Business is picking up for Armonk, N.Y.-based IBM Global Financing's Sale Leaseback service, claims Dan Ransdell, general manager of client financing. The service, which allows banks to sell existing IT equipment to IBM so that IBM can lease it back to them, is designed to free up cash at financial institutions. Given the current belt-tightening in the industry, Ransdell says many banks are looking at Sale Leaseback as a viable operating model for their IT shops.

"Many of our major [bank customers] already lease with us," he relates. "What we have that they don't is the back-end capability to resell used equipment. We can refurbish it and recycle it. So this allows us to be aggressive with our leasing."

IBM is taking this a step further with its Sale Leaseback service. "We wanted to find a way to help banks get assets off their balance sheets," he says. "We will buy your existing equipment and get it off your books."

Ransdell says the transaction is seamless at the operating level.

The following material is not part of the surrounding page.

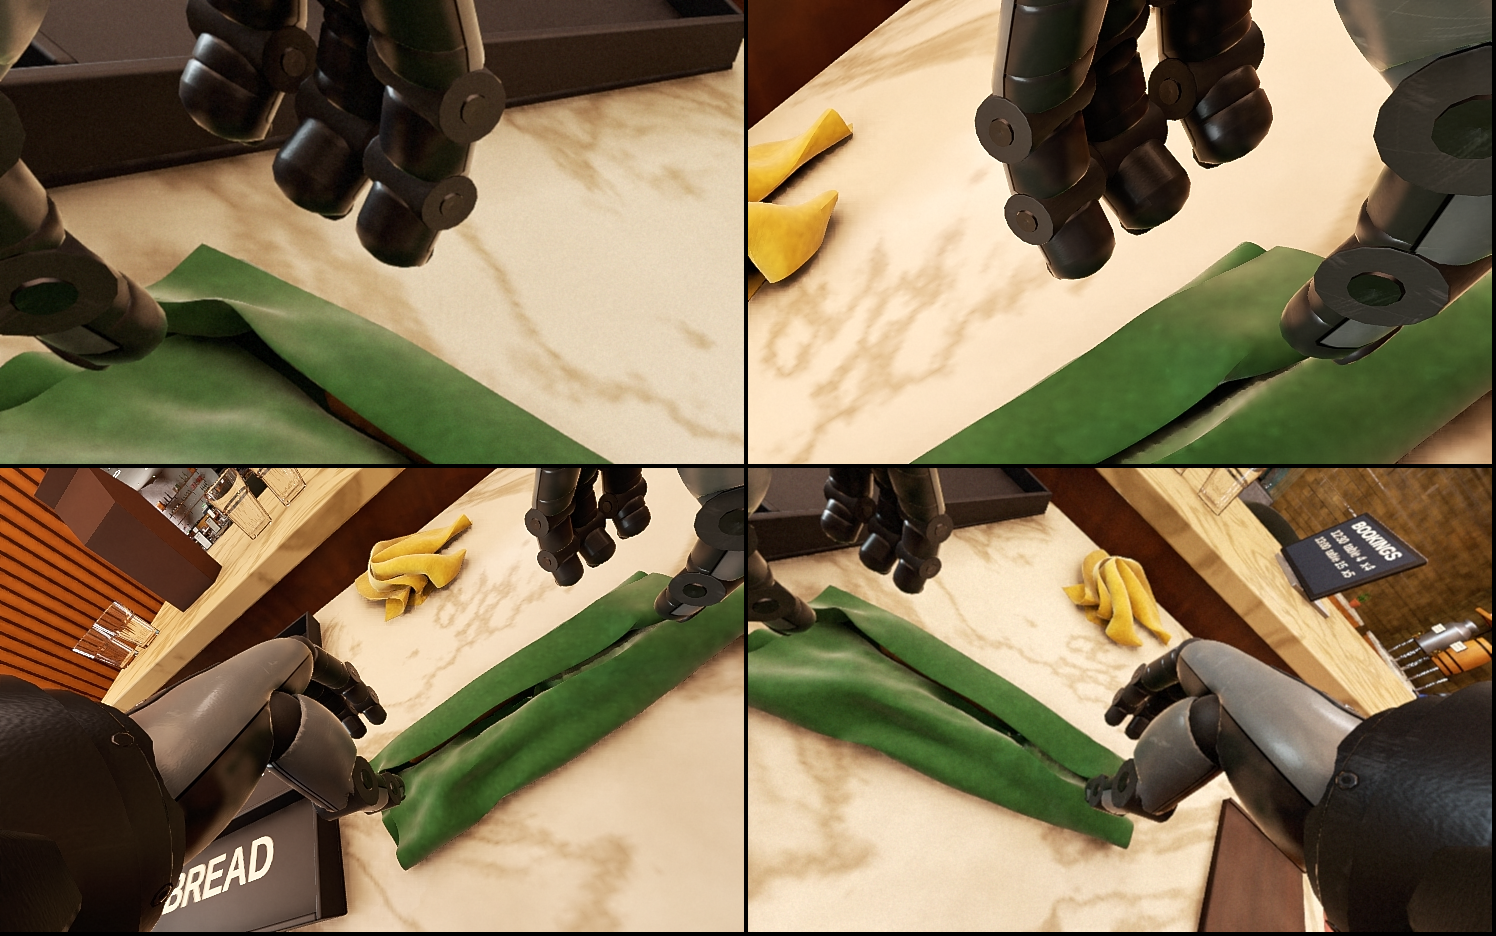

In other words, the banks' equipment, although now owned by IBM, remains in place on the customer's floor. The bank simply tells IBM how long it plans to keep the equipment and IBM draws up a lease for that period.

Ransdell also says many banks are entertaining the idea of Sale Leaseback as they look to upgrade their services. Rather than buying the upgrade on their own, IBM will finance it and take over the ownership. "This basically takes the equipment off the bank's balance sheet and frees up cash. It's like outsourcing your equipment, but you still own the people," he comments.

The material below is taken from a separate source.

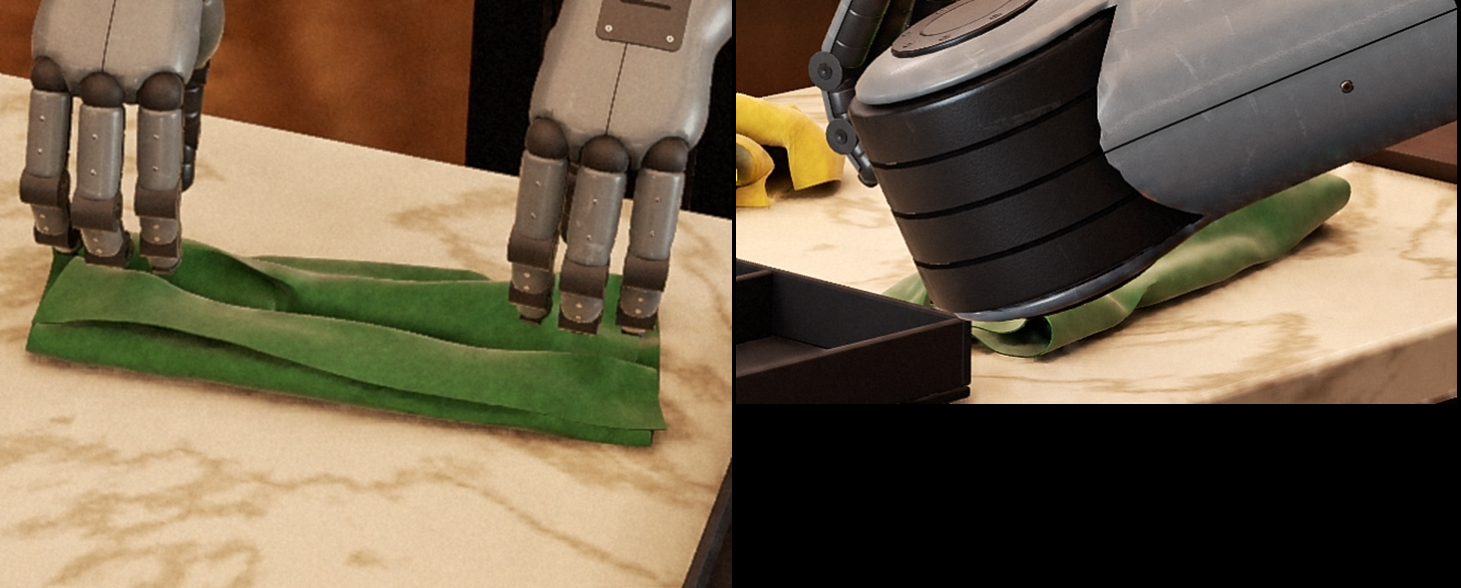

Rodney Nelsestuen research director, financial strategies and IT investments, with Needham, Mass.-based TowerGroup, sees Sale Leaseback as a growing trend among banks given the economic situation. According to IBM figures, in the financial sector alone, IBM Global Financing's lease and loan volumes for IBM hardware was up 31 percent 1H 2008 with $1 billion in new leases and loans signed, compared to the same period in 2007. During this same time, sale leasebacks to financial institutions showed a three-fold increase, says IBM.

"This will be a trend as financial institutions look for liquidity," Nelsestuen comments. "This is one way to raise some cash." However, he warns, "Whether you lease or buy, you still pay the whole bill in the end."

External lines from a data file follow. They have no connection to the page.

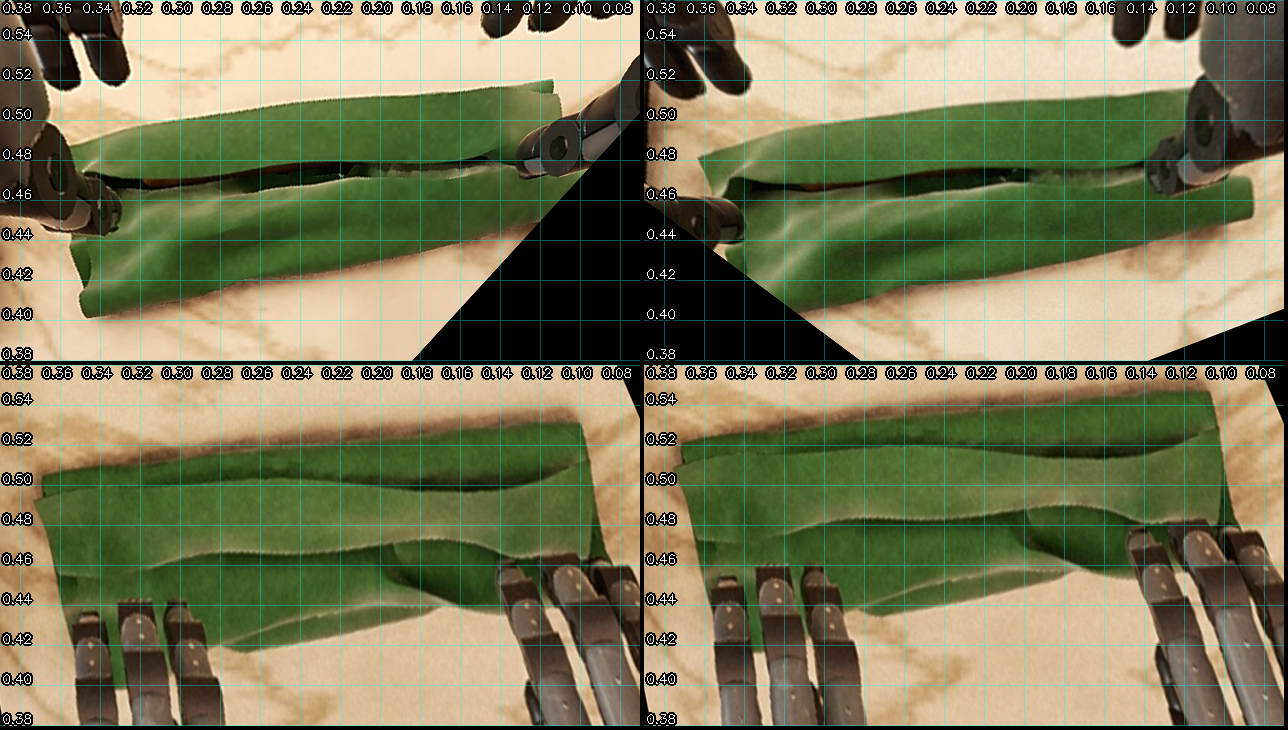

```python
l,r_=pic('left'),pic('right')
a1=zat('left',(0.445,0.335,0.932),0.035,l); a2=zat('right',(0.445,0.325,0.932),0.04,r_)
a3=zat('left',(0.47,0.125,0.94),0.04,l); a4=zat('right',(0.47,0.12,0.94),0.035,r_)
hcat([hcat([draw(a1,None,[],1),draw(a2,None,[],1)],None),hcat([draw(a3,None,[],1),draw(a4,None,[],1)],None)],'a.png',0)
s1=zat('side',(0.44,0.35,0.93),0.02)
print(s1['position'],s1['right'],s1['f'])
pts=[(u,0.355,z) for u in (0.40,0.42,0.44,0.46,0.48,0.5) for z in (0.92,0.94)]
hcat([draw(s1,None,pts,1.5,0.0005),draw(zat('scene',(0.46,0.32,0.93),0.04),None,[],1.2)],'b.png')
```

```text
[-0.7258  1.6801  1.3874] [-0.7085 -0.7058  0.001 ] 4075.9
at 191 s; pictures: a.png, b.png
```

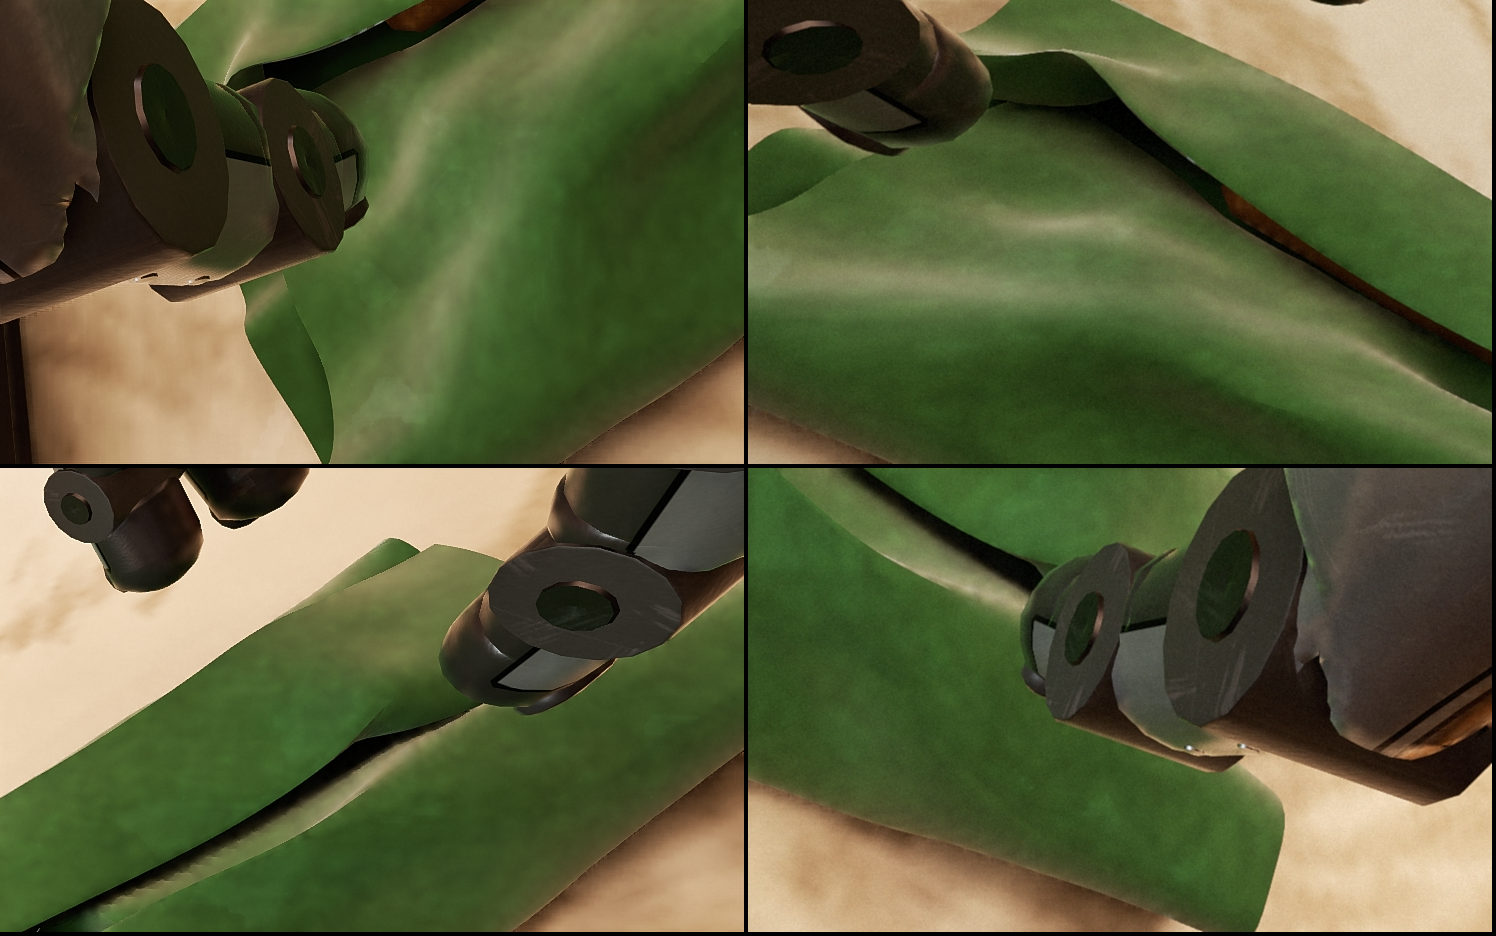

What Sale Leaseback is really doing is freeing up cash for FIs and creating some much needed liquidity for them, says Nelsestuen. He notes, however, that whether a bank decides to use this model depends in part on who the IT department reports. If IT reports to a cash-conscious CFO, a bank is more likely to invite such as service, versus an IT department that reports to a CIO, who might have his own ideas about spending and saving money with equipment.

IBM's Ransdell agrees, saying he often sees CFOs "getting" the concept more often than CIOs.

Nelsestuen also says it is vital that banks read over the lease terms carefully to see just how flexible they are. "Does it allow for upgrades? Are you able to upgrade just parts of a piece of equipment? Do you have to upgrade to the existing vendors' solutions only or can you go to a different vendor?"

Ransdell says the lease terms are quite flexible. "They can end early, you can opt to buy the equipment or not. We try to facilitate the technology refresh and not hold the bank hostage with a financial instrument."

Banks can use Sale Leaseback with any hardware or software equipment from any company, adds Ransdell.

But according to TowerGroup's Nelsestuen, whether the bank buys or leases, they're breaking even in the end. "It's all a matter of cash flow and liquidity," he says.